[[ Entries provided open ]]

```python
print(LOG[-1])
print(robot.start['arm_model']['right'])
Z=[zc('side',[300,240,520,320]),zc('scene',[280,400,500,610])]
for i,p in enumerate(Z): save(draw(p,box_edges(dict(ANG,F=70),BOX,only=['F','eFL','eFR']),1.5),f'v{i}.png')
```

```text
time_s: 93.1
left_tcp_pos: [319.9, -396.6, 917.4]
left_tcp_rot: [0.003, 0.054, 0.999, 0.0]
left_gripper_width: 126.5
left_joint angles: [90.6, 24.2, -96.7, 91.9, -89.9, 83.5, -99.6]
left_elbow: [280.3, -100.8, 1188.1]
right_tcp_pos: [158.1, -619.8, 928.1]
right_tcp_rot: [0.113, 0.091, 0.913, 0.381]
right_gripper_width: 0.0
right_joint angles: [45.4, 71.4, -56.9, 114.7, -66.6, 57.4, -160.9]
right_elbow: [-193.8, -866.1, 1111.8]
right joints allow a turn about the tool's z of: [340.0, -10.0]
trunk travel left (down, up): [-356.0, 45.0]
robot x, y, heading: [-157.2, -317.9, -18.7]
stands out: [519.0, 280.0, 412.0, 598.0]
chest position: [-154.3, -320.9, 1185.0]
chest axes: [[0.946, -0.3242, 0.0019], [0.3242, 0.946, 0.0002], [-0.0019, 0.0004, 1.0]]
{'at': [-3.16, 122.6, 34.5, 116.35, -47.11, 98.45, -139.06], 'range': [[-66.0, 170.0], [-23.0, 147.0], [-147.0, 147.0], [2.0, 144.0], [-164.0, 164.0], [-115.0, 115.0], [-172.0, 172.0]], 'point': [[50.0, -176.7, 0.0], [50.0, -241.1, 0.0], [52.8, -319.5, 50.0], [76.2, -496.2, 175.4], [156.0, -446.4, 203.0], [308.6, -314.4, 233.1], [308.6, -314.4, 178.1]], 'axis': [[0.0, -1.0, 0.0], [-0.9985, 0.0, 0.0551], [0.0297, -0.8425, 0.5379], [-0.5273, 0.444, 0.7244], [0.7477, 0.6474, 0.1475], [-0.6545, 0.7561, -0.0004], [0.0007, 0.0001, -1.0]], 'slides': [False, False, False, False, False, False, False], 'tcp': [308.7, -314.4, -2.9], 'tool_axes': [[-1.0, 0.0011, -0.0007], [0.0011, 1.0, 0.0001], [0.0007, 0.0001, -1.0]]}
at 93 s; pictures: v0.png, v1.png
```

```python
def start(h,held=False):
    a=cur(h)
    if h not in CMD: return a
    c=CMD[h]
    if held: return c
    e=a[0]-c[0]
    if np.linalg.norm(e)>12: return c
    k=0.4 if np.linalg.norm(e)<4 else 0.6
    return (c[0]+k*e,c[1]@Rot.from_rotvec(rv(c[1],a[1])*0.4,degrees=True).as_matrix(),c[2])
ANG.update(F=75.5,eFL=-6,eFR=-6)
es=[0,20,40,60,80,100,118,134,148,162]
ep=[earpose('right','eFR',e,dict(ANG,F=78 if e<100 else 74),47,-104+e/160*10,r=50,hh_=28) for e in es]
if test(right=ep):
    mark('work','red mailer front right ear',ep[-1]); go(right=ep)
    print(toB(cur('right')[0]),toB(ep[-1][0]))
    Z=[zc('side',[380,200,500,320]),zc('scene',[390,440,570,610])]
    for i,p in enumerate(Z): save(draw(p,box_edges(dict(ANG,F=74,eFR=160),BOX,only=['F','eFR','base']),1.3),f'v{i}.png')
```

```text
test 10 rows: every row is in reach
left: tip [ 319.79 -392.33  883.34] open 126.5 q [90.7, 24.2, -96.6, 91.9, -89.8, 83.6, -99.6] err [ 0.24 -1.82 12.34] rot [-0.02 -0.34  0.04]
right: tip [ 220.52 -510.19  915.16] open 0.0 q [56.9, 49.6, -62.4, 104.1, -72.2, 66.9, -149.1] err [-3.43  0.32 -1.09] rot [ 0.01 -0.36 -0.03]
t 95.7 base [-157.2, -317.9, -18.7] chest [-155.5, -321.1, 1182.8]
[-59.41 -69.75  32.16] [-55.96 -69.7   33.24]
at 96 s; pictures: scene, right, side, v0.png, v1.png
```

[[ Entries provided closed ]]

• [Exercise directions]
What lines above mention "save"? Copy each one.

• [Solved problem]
for i,p in enumerate(Z): save(draw(p,box_edges(dict(ANG,F=70),BOX,only=['F','eFL','eFR']),1.5),f'v{i}.png')
    for i,p in enumerate(Z): save(draw(p,box_edges(dict(ANG,F=74,eFR=160),BOX,only=['F','eFR','base']),1.3),f'v{i}.png')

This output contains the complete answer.